Book Review: The Shell Collector: Stories

IMG_9321
IMG_9321

Sometimes you come across an author where you simply cannot read enough of their writing.  Whether it's the writing, the tone of voice, or the remarkable stories, great writing is an inexplicable gift. In my bookworm world, Anthony Doerr is the author for me. As much as I loved Doerr's Pulitzer Prize winning book, All The Light We Cannot See, I was even more impressed by Memory Wall Stories, a collection of short stories which stick with me even a year later. His memoir about raising twins in Four Seasons in Rome made me love Italy even more, which is no small feat.

This week, I tackled his first collection of short stories, The Shell Collector: Stories, and I am still ridiculously impressed. While there are underlying themes in these eight stories, each has a tone of its own with characters who are both memorable and compelling.

Of all of the stories, the one which gives the book its title, The Shell Collector, was my favorite. In a mere 30 pages I came to love this blind man who lives on an isolated island in Kenya. The story made me gasp with its turns and has one of the finest written closing paragraphs ever.

As in EVER.

I want to quote it, but I don't want to spoil the joy of those of you who will come to it naturally. I DO hope you'll come to it naturally because the metaphor is so apt for the character and so perfectly summarizes the story that I almost cried.

Hyperbole? Perhaps... but I don't think I could over gush.

The second story in the book is The Hunter's Wife and is aptly told, but with not particularly likeable characters.

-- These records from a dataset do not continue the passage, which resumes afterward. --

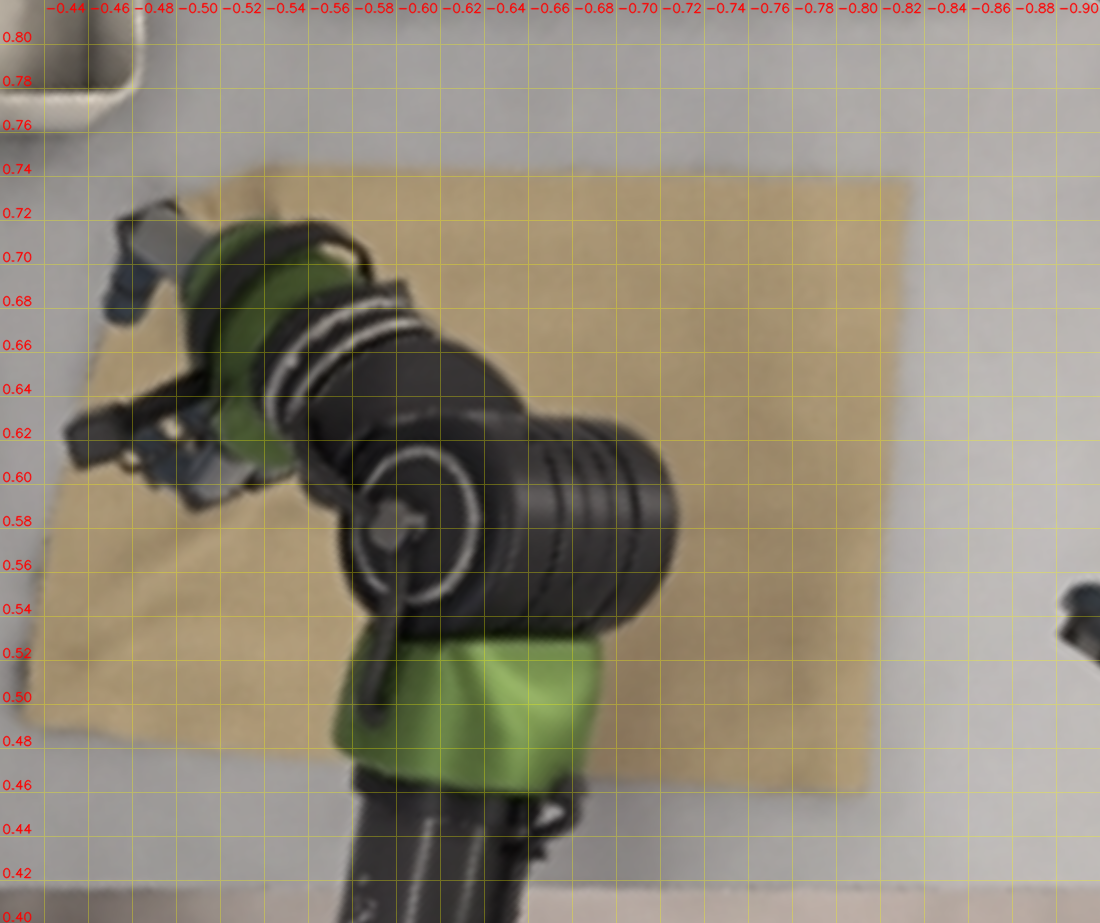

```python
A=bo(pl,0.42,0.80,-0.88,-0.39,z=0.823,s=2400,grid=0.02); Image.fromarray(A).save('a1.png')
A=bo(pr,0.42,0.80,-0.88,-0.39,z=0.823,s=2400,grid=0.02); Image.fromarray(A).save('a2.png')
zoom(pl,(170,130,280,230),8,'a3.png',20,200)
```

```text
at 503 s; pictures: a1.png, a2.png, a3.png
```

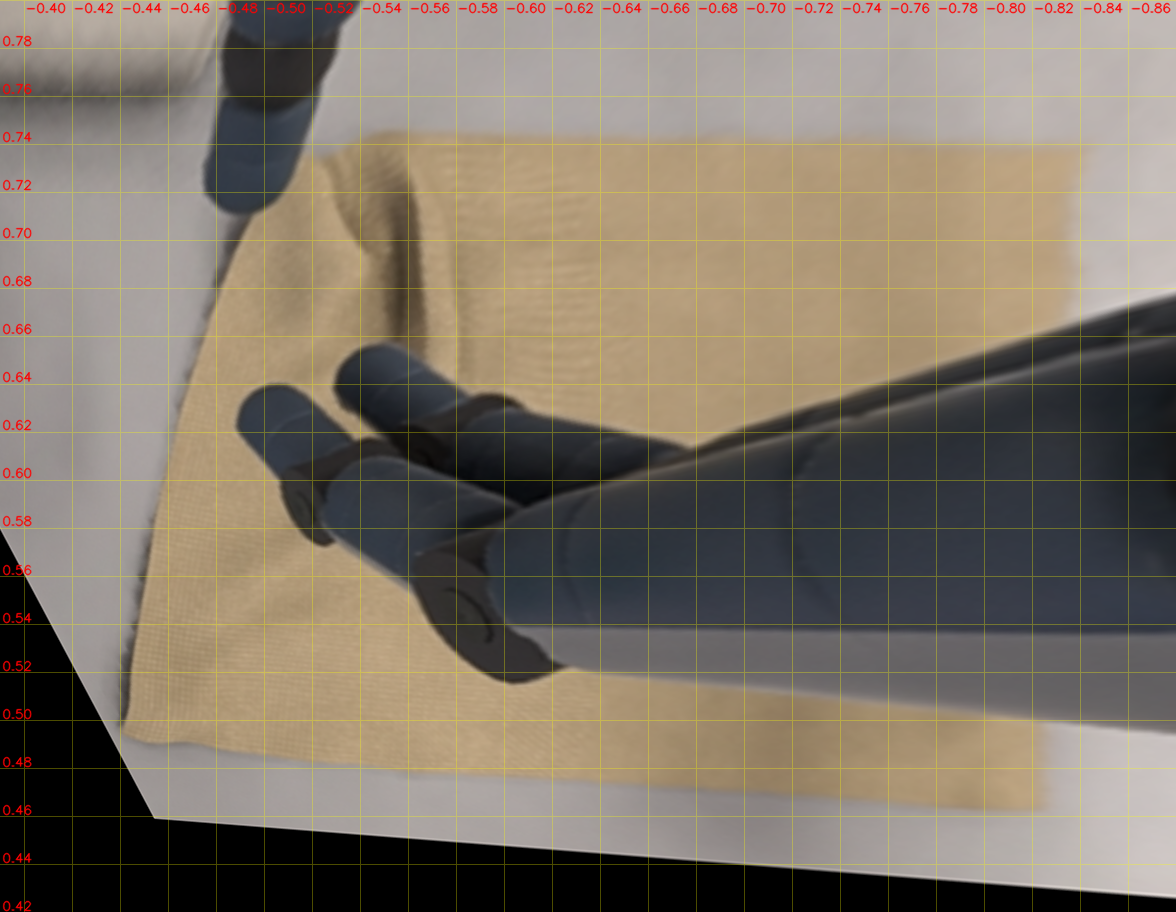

Still, it's so clever and unexpected I can see why it won the O. Henry prize.

One entrant, A Long Time This Was Griselda's Story, is a fabulously woven tale which makes exactly one point. The characters are expertly crafted:

"In 1979 Griselda Drown was a senior volleyballer at Boise High, a terrifically tall girl with trunky thighs, slender arms and a volleyball serve that won an Idaho State Championship despite T-shirts claiming it was a team effort."

He leads us down the story line in short order with descriptions which both tell us where we are headed and make us want to follow along. I appreciate his economy of words.

"Griselda strode to the rope-gate entrance, the ticket seller's cage, where a dwarfish ticket taker stood on a stool, and Rosemary plodded behind, the foothills of Boise lifting beyond the tent peaks, brown and hazed, into a pale sky.  Griselda dug a pair of wrinkled singles from her pocket and passed them through.

This is how we told Griselda's story, later, in check-out lanes or in the bleachers during volleyball games: two sisters strolling the midway, single file, Griselda in the lead and Rosemary behind."

Can't you see these girls, one tall and athletic, the other slow and plodding?

The riveting stories continue with one particularly haunting tale of a Liberian war refugee and one amusing narrative about  American and British fishermen.

“The Americans fished on, not hoping for much anymore, perhaps for a miracle, searching for small things to be happy about, because they were Americans and this was what their upbringings had taught them to do."

I underlined that line twice, but was equally amused by the rest of the paragraph.

"They found a brief happiness, for example, in the potato chips that came to their rooms on expensive china and in the genuinely hopeful way the hotel girl asked if they’d had any luck. They took pleasure in their morning calls to the Lufthansa man, his wriggly explanations for the canceled flights to Norway. They smiled at the way a church had been built so the setting sun hit it high and perfect and orange, and the way they could follow the river to a park where miniskirted women lay in the grass with headphones clamped over their ears, and even at the way the little student-girls came filing down at noon behind their English-teaching beauty to call them fools.”

I know many of you may not be short story fans, but tackling Doerr's work is a treat.